While an ecological oriented society seeks sustainability, the capitalist economy needs growth. This growth can be achieved by producing more of the same things, or by making existing products bigger, more complicated or with more elaborate different packaging, inventing new ways of turning natural conditions into resources for exploitation, by finding technical means for making more and more of our lives marketable, and by investing great effort into creating new needs for consumption. Poor countries are convinced or coerced into allowing toxic dumping on their land, the plundering of their soils and sacrificing their forests to ‘development’ which permits environmental degradation as a lesser evil. Greed, poverty and ignorance are not independent factors but enacted in the name of practicality.

Unfortunately, there are misguided individuals in some parts of the environmental movement today who claim that the root cause of environmental problems is population growth which is troubling. While population growth rates have slowed in many countries, environmental conditions continue to get worse. Reducing population growth alone will not solve global environmental problems.
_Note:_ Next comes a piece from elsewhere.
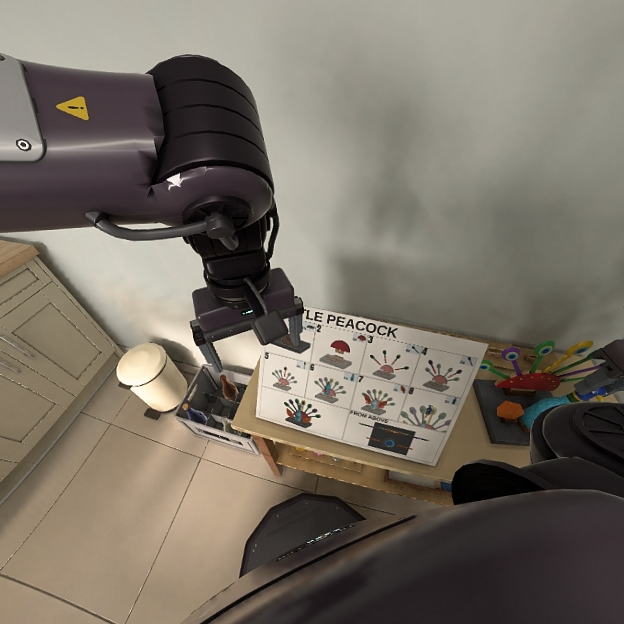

When women’s quality of life improves through increased economic opportunities, better and more comprehensive health care services, and access to education and political participation, population growth rates go down. Once people have a basic level of material security they become infinitely more productive and enrich their own societies. It is quite feasible, materially speaking, to establish a universal welfare threshold for everyone on earth – not as charity but as a right, simply by virtue of the fact of being human. The world has never been so rich, and we have all the organisational and technological skills needed, plus the capacity to monitor distribution in order to prevent unnecessary waste. In other words, there are no excuses for not changing the world.

Today’s transnationals are beyond the control of any national government. In fact, governments are in the service of the corporations, its military poised to defend their profits around the world. The only rational way of understanding this process is that it is driven by rampant accumulation of capital, inherent in the capitalist system which does not simply exploit labour but exploits nature as well.

Our goal in the Socialist Party from the beginning has been to promote the vision of socialism when the need for a socialist movement has never been greater. We have urged our fellow-workers to become active participants in the struggle to build a world free of exploitation. This system cannot be stopped by force. It is violent and ruthless beyond the capacity of any people’s resistance movement. The Socialist Party acknowledges the inevitability of human action to change nature, but it recognises that this interaction must be based on a rational informed, scientific and democratic discussion of its consequences. It is not less human intervention we need, but more intervention that enables people to consciously control their own destinies on a world scale, instead of leaving it to the blind workings of market forces.